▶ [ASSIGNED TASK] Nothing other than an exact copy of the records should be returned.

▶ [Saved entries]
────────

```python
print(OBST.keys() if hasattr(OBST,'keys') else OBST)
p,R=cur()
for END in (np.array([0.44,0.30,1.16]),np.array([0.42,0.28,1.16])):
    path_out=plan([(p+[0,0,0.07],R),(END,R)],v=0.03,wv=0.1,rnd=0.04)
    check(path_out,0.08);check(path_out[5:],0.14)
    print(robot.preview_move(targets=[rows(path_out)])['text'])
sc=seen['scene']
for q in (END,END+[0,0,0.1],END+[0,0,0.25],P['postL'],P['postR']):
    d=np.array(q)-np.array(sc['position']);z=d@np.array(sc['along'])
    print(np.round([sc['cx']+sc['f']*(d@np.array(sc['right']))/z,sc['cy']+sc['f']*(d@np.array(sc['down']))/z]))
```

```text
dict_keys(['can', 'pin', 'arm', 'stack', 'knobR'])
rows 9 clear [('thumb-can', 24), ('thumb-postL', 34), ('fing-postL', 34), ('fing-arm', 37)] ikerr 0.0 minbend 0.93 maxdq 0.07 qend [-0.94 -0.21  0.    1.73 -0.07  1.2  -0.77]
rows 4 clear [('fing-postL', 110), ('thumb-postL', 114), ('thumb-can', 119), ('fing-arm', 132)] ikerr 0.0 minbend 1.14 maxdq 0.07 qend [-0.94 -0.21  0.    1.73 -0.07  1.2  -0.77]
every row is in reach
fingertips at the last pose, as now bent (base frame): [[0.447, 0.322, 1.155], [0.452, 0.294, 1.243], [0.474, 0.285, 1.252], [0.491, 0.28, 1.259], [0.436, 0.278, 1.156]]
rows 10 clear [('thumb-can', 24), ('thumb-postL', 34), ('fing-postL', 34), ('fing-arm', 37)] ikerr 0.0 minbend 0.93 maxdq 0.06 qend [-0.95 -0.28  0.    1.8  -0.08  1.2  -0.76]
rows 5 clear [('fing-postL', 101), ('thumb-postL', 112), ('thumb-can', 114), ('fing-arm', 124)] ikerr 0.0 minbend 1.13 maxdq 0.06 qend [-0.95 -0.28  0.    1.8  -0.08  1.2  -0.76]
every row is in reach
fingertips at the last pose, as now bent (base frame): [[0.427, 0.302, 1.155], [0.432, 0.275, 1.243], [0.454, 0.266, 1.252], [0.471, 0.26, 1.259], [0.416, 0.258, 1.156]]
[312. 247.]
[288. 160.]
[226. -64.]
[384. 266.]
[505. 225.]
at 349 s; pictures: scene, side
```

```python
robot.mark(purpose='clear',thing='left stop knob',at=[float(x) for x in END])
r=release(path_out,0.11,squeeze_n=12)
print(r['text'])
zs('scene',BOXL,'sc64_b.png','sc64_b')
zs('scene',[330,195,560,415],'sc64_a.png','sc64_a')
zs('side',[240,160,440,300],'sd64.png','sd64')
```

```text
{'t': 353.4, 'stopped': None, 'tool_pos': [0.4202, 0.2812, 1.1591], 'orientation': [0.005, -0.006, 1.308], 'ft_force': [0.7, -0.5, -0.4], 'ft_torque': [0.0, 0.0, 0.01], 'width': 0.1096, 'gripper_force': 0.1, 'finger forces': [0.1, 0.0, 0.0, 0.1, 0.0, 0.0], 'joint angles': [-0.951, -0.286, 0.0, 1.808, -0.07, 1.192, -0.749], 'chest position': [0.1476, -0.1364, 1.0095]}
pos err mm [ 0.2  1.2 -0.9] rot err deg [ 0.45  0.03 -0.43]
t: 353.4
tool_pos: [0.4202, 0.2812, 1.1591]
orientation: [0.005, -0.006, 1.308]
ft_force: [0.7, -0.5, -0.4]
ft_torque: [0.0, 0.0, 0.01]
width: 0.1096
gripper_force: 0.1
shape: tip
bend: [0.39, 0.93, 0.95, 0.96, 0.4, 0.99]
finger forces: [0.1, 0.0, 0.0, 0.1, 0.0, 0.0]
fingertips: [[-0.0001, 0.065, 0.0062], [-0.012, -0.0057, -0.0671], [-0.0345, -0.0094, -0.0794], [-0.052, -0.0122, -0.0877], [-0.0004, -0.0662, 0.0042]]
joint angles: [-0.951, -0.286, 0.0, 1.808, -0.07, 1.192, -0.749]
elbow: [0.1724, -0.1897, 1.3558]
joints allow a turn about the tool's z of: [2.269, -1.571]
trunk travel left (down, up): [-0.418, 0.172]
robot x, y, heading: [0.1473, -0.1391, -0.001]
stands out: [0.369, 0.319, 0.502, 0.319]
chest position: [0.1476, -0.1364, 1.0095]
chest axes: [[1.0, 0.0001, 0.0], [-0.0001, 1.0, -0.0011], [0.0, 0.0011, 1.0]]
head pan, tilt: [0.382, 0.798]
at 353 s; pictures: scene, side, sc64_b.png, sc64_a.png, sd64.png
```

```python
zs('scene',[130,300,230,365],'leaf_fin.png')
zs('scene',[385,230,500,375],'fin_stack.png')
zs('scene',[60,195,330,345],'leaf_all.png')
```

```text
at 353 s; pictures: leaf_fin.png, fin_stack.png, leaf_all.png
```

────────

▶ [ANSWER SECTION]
```python
print(OBST.keys() if hasattr(OBST,'keys') else OBST)
p,R=cur()
for END in (np.array([0.44,0.30,1.16]),np.array([0.42,0.28,1.16])):
    path_out=plan([(p+[0,0,0.07],R),(END,R)],v=0.03,wv=0.1,rnd=0.04)
    check(path_out,0.08);check(path_out[5:],0.14)
    print(robot.preview_move(targets=[rows(path_out)])['text'])
sc=seen['scene']
for q in (END,END+[0,0,0.1],END+[0,0,0.25],P['postL'],P['postR']):
    d=np.array(q)-np.array(sc['position']);z=d@np.array(sc['along'])
    print(np.round([sc['cx']+sc['f']*(d@np.array(sc['right']))/z,sc['cy']+sc['f']*(d@np.array(sc['down']))/z]))
```

```text
dict_keys(['can', 'pin', 'arm', 'stack', 'knobR'])
rows 9 clear [('thumb-can', 24), ('thumb-postL', 34), ('fing-postL', 34), ('fing-arm', 37)] ikerr 0.0 minbend 0.93 maxdq 0.07 qend [-0.94 -0.21  0.    1.73 -0.07  1.2  -0.77]
rows 4 clear [('fing-postL', 110), ('thumb-postL', 114), ('thumb-can', 119), ('fing-arm', 132)] ikerr 0.0 minbend 1.14 maxdq 0.07 qend [-0.94 -0.21  0.    1.73 -0.07  1.2  -0.77]
every row is in reach
fingertips at the last pose, as now bent (base frame): [[0.447, 0.322, 1.155], [0.452, 0.294, 1.243], [0.474, 0.285, 1.252], [0.491, 0.28, 1.259], [0.436, 0.278, 1.156]]
rows 10 clear [('thumb-can', 24), ('thumb-postL', 34), ('fing-postL', 34), ('fing-arm', 37)] ikerr 0.0 minbend 0.93 maxdq 0.06 qend [-0.95 -0.28  0.    1.8  -0.08  1.2  -0.76]
rows 5 clear [('fing-postL', 101), ('thumb-postL', 112), ('thumb-can', 114), ('fing-arm', 124)] ikerr 0.0 minbend 1.13 maxdq 0.06 qend [-0.95 -0.28  0.    1.8  -0.08  1.2  -0.76]
every row is in reach
fingertips at the last pose, as now bent (base frame): [[0.427, 0.302, 1.155], [0.432, 0.275, 1.243], [0.454, 0.266, 1.252], [0.471, 0.26, 1.259], [0.416, 0.258, 1.156]]
[312. 247.]
[288. 160.]
[226. -64.]
[384. 266.]
[505. 225.]
at 349 s; pictures: scene, side
```

```python
robot.mark(purpose='clear',thing='left stop knob',at=[float(x) for x in END])
r=release(path_out,0.11,squeeze_n=12)
print(r['text'])
zs('scene',BOXL,'sc64_b.png','sc64_b')
zs('scene',[330,195,560,415],'sc64_a.png','sc64_a')
zs('side',[240,160,440,300],'sd64.png','sd64')
```

```text
{'t': 353.4, 'stopped': None, 'tool_pos': [0.4202, 0.2812, 1.1591], 'orientation': [0.005, -0.006, 1.308], 'ft_force': [0.7, -0.5, -0.4], 'ft_torque': [0.0, 0.0, 0.01], 'width': 0.1096, 'gripper_force': 0.1, 'finger forces': [0.1, 0.0, 0.0, 0.1, 0.0, 0.0], 'joint angles': [-0.951, -0.286, 0.0, 1.808, -0.07, 1.192, -0.749], 'chest position': [0.1476, -0.1364, 1.0095]}
pos err mm [ 0.2  1.2 -0.9] rot err deg [ 0.45  0.03 -0.43]
t: 353.4
tool_pos: [0.4202, 0.2812, 1.1591]
orientation: [0.005, -0.006, 1.308]
ft_force: [0.7, -0.5, -0.4]
ft_torque: [0.0, 0.0, 0.01]
width: 0.1096
gripper_force: 0.1
shape: tip
bend: [0.39, 0.93, 0.95, 0.96, 0.4, 0.99]
finger forces: [0.1, 0.0, 0.0, 0.1, 0.0, 0.0]
fingertips: [[-0.0001, 0.065, 0.0062], [-0.012, -0.0057, -0.0671], [-0.0345, -0.0094, -0.0794], [-0.052, -0.0122, -0.0877], [-0.0004, -0.0662, 0.0042]]
joint angles: [-0.951, -0.286, 0.0, 1.808, -0.07, 1.192, -0.749]
elbow: [0.1724, -0.1897, 1.3558]
joints allow a turn about the tool's z of: [2.269, -1.571]
trunk travel left (down, up): [-0.418, 0.172]
robot x, y, heading: [0.1473, -0.1391, -0.001]
stands out: [0.369, 0.319, 0.502, 0.319]
chest position: [0.1476, -0.1364, 1.0095]
chest axes: [[1.0, 0.0001, 0.0], [-0.0001, 1.0, -0.0011], [0.0, 0.0011, 1.0]]
head pan, tilt: [0.382, 0.798]
at 353 s; pictures: scene, side, sc64_b.png, sc64_a.png, sd64.png
```

```python
zs('scene',[130,300,230,365],'leaf_fin.png')
zs('scene',[385,230,500,375],'fin_stack.png')
zs('scene',[60,195,330,345],'leaf_all.png')
```

```text
at 353 s; pictures: leaf_fin.png, fin_stack.png, leaf_all.png
```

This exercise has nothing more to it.